Instruction using the following types of phonemic awareness tasks has had a positive effect on reading acquisition and spelling for pre-readers:

  • rhyming,
  • auditorily discriminating sounds that are different,
  • blending spoken sounds into words,
  • word-to-word matching,
  • isolating sounds in words,
  • counting phonemes,
  • segmenting spoken words into sounds,
  • deleting sounds from words.

Explicit instruction in how segmentation and blending are involved in the reading process was superior to instruction that did not explicitly teach the children to apply phonemic awareness to reading .

  • Kindergarten children with explicit instruction in phonemic awareness did better than a group of first graders who had no instruction, indicating that this crucial pre-skill for reading can be taught at least by age five and is not developmental.
  • In a study, seven weeks of explicit instruction in phonemic awareness combined with explicit instruction in sound-spelling correspondences for kindergarten children was more powerful than instruction in sound-spelling correspondences alone and more powerful than language activities in improving reading skills.
  • In a study, 260 children were randomly assigned to a revised kindergarten curriculum (n=80) and a standard curriculum (n=160) consisting of developmentally appropriate practices described by the state of Texas' essential elements for kindergarten. The revised curriculum sought to prevent reading disabilities by teaching phonemic awareness for 15 minutes a day using the Lundberg, Frost, and Petersen (1988) curriculum from Sweden and Denmark. Children in the revised curriculum made significant gains in phonemic awareness over the year. Foorman et al. found that the greatest gains occurred when the explicit instruction moved into teaching the sound-spelling relationships concurrently with the instruction in phonemic awareness.

Explicit, Systematic Instruction in Sound-spelling Correspondences

  • Phonemic awareness alone is not sufficient. Explicit, systematic instruction in common sound-spelling correspondences is also necessary for many children. Researchers found that intensive instruction in sound-spelling relationships during reading (45 minutes per day) was more effective than sound-spelling instruction occurring only during spelling and not during reading.
  • Instruction in specific sound-spelling relationships was more effective than teaching students a strategy for using analogous word parts on transfer to new words and on standardized reading measures (Lovett, Borden, DeLuca, Lacerenza, Benson, & Brackstone, 1994). Torgesen et al. (in press) also found that explicitly teaching the sound-spelling relationships was superior to teaching word families and word analogies and superior to an implicit approach.
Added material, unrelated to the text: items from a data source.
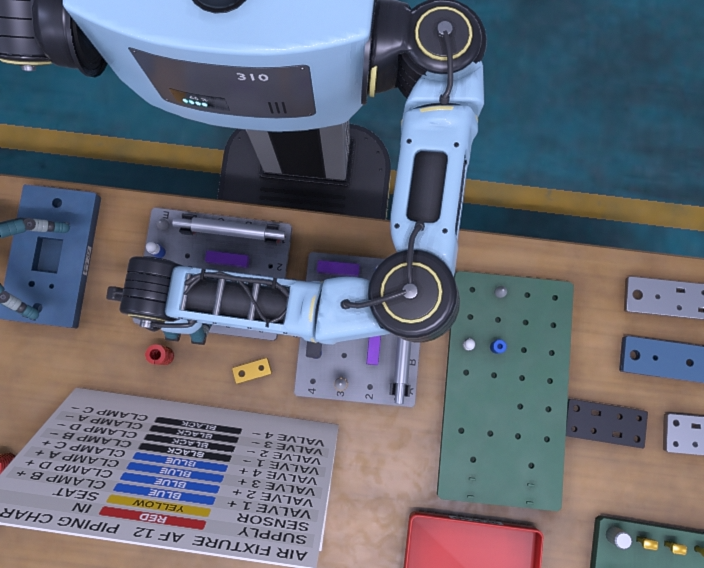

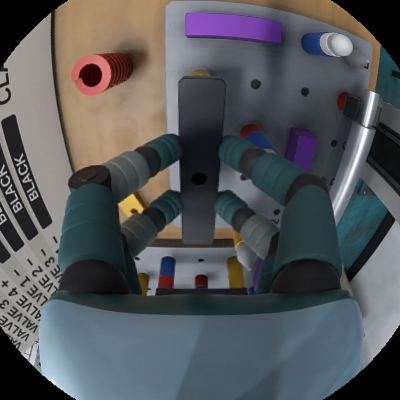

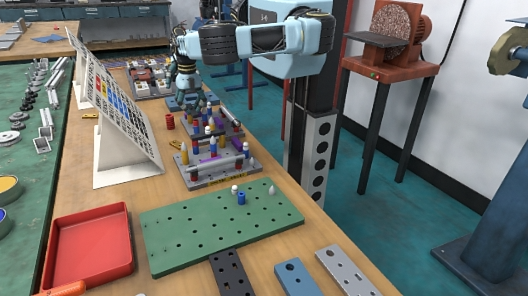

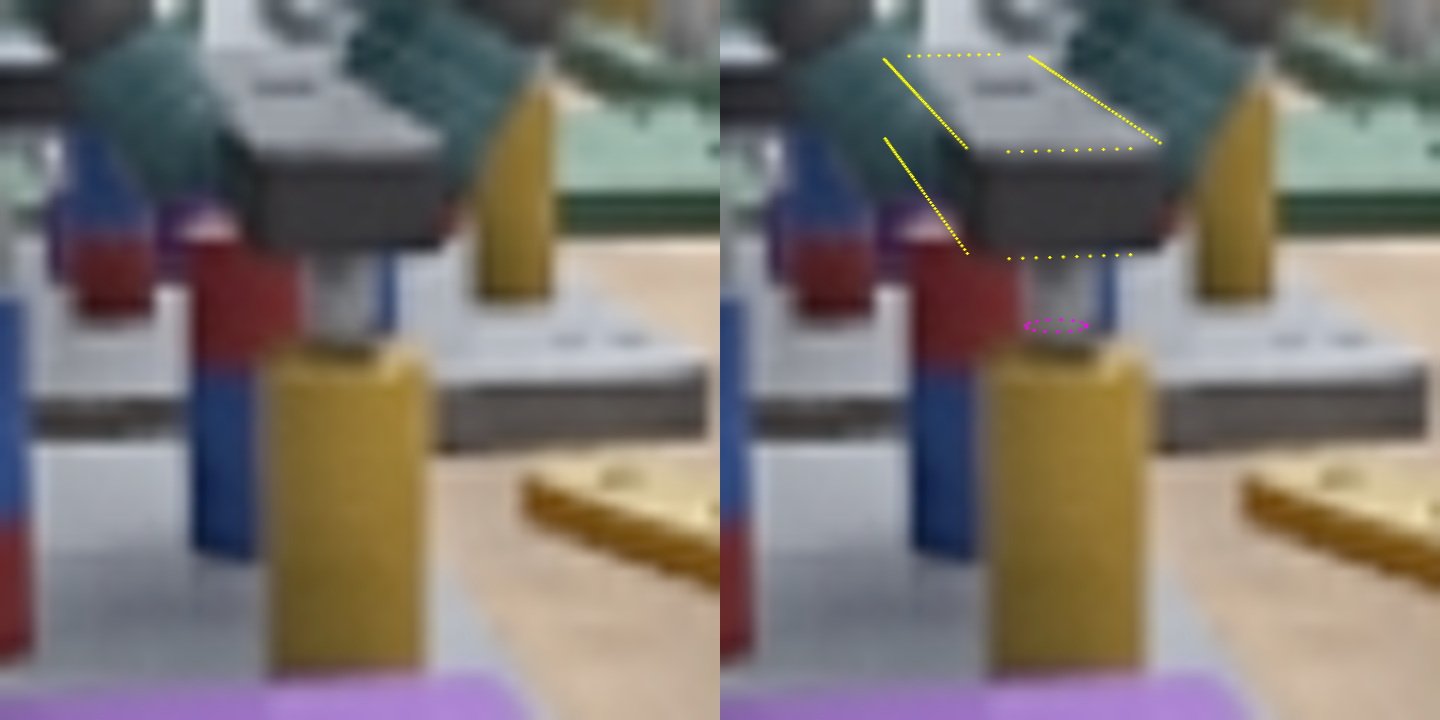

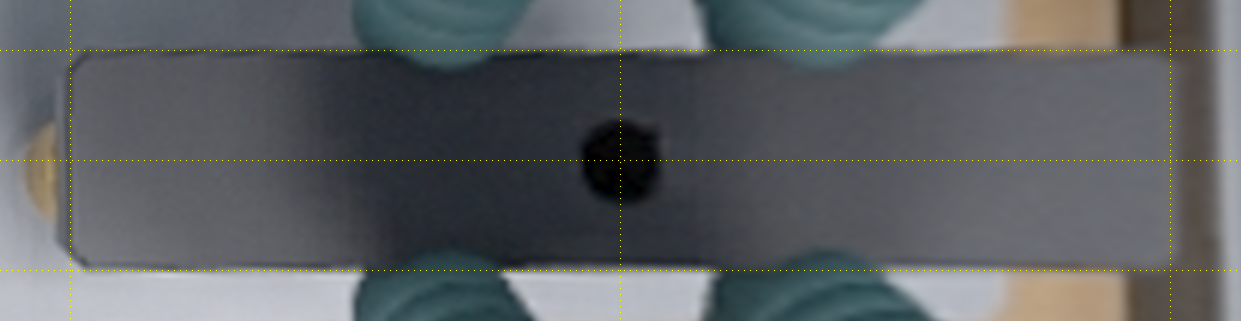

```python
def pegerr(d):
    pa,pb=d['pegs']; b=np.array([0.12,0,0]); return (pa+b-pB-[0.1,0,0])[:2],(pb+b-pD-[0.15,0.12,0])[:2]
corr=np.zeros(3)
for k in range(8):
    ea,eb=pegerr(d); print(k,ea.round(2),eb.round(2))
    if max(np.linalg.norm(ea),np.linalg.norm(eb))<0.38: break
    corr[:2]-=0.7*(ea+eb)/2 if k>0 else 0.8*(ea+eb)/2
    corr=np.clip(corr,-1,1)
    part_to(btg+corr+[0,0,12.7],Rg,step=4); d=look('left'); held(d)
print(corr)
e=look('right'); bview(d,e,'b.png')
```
Researchers found that explicit, systematic instruction in sound-spelling relationships in the classroom was more effective in reducing reading disabilities than a print-rich environment characterized by interesting stories, even with children who had benefited from phonemic awareness instruction in kindergarten.

Prediction From Context is not a Useful Strategy for Word Recognition
One of the techniques of "whole language" is prediction - that faced with an unknown word, children can 'guess' the meaning by the surrounding words.

  • Research quite clearly shows that word guessing ... can be counterproductive. Stanovich and Stanovich (1995) recently summarized the research findings regarding the "predictability of authentic text":

"...It is often incorrectly assumed that predicting upcoming words in sentences is a relatively easy and highly accurate activity. Actually, many different empirical studies have indicated that naturalistic text is not that predictable. It works best for function words, and is often quite low for the very words in the passage that carry the most information content." (p. 90)

  • "...the word recognition skills of the good reader are so rapid, automatic, and efficient that the skilled reader need not rely on contextual information. In fact, it is poor readers who guess from context--out of necessity because their decoding skills are so weak."